The car made its debut at SEMA 2025, and that part adds another layer to the story.
The entire build was pulled together in just 60 days. After years of sitting and slow progress, everything accelerated at once. Fabrication, assembly, problem solving, all happening under pressure. That kind of timeline usually leads to compromises, but here it pushed the build into something raw and immediate. Not perfect. Not overly polished. Just real.
What makes this even more interesting is how much of the work was done by Brad himself. He didn’t just oversee the project. He built it. Fabrication, roll cage, tubular front end, body design, even the headlights. Most of it came together in-house, with only a few pieces like the headers and wrap handled elsewhere. That hands-on approach shows in the details.
The headlights, for example, aren’t just for looks. They’re designed to channel air through the front and direct it toward the brakes. That’s not something you see on a casual build. It’s functional thinking layered into a project that already borders on excessive. Then there’s the overall design.
Despite everything going on underneath, the car still reads as a 240Z. The proportions are intact. The shape is recognizable. The wheels were chosen to keep a period-correct feel. Even the body kit avoids going too far, which is a rare move in builds like this. It could have easily turned into a caricature. It didn’t.
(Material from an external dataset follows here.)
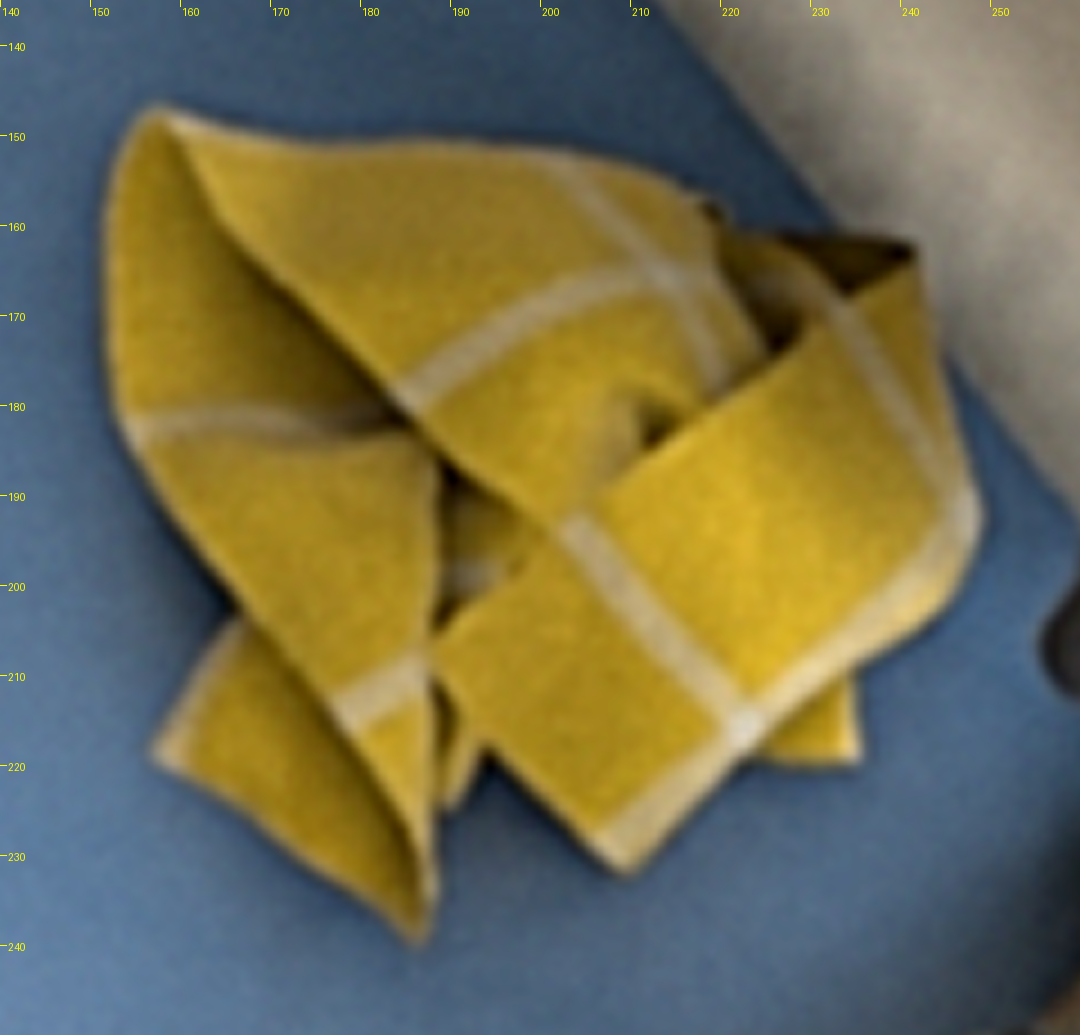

Right now, it’s still not fully finished. There’s no complete hood or grille, leaving the front end exposed. The engine, radiator, and oil cooler are all visible. The plan is to add a partial hood and a classic-style grille later, but keep enough of the V10 on display to remind everyone what’s hiding underneath. Because hiding it completely would miss the point. Then there’s the cost, which is where things get a little murky.
The builder hasn’t put a number on the total investment, and honestly, that makes sense. Projects like this don’t have clean budgets. Between the cost of the donor car, the engine, parts, tools, and countless hours of work, it adds up fast.
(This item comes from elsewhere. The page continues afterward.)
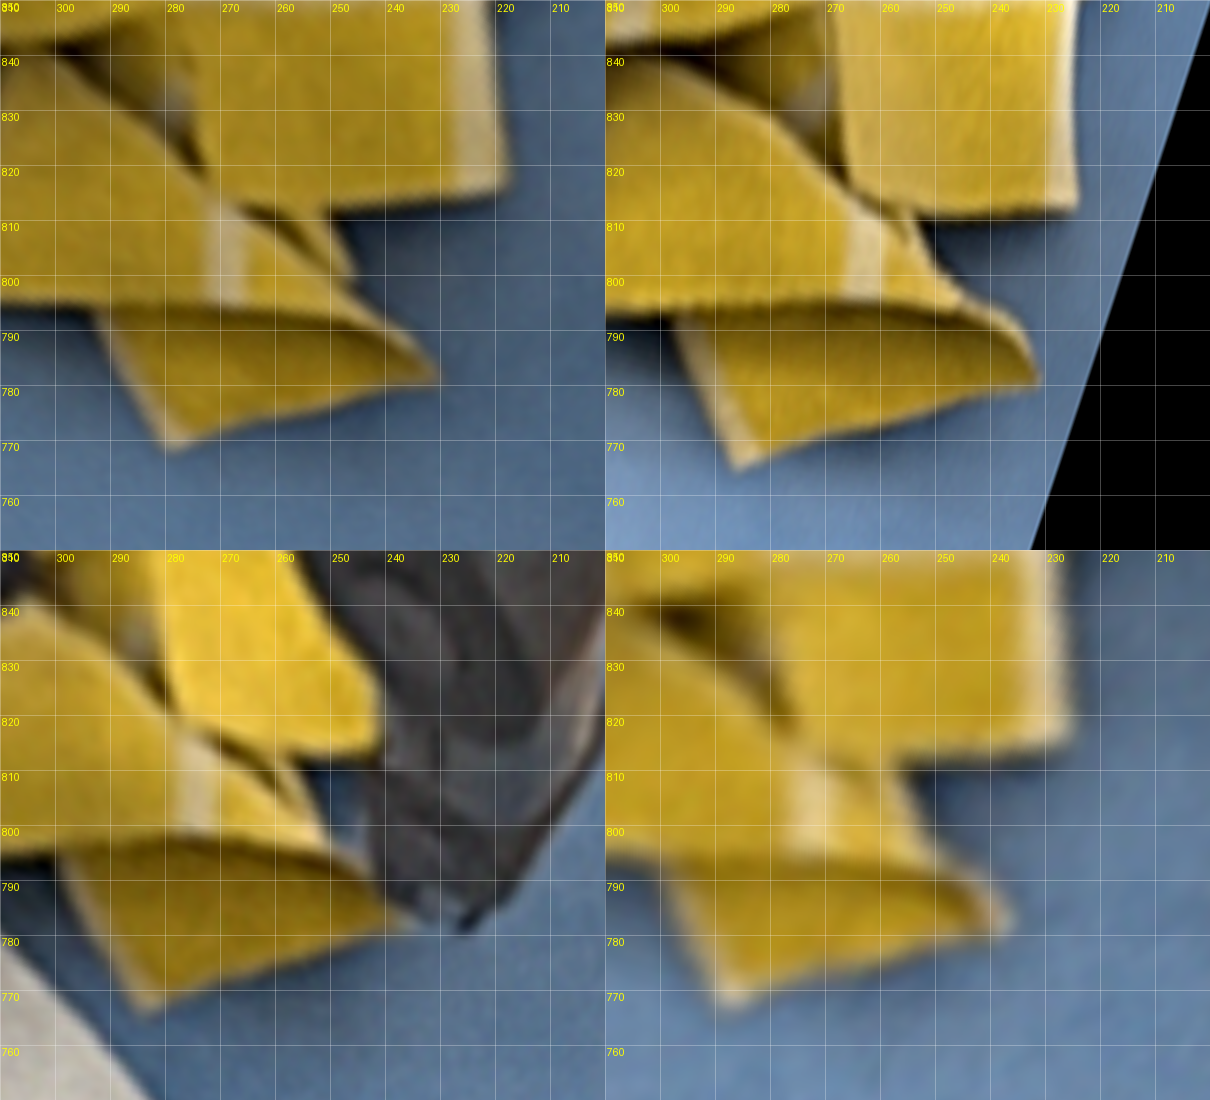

A typical 240Z might sit somewhere around the mid-$30,000 range depending on condition. A Viper V10 alone can run around $10,000. But those numbers barely scratch the surface here.
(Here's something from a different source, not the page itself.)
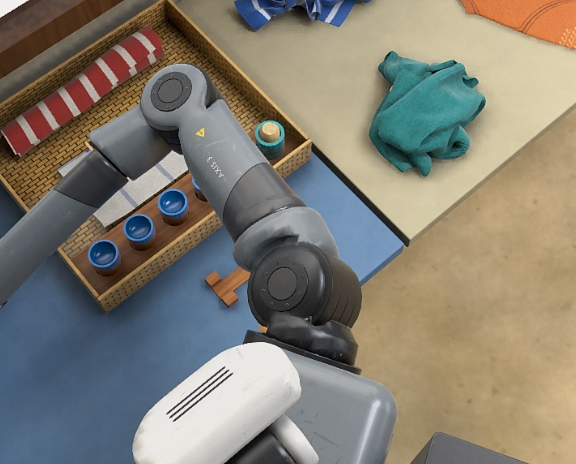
The real cost is in the time, the trial and error, and the willingness to push through problems most people would walk away from. That’s the bigger takeaway.
This car isn’t about resale value or market trends. It’s not trying to appeal to everyone. It exists because someone wanted to build something outrageous and followed through on it. And in a world full of polished builds that all start to look the same, that kind of approach stands out. Not because it’s perfect, but because it isn’t.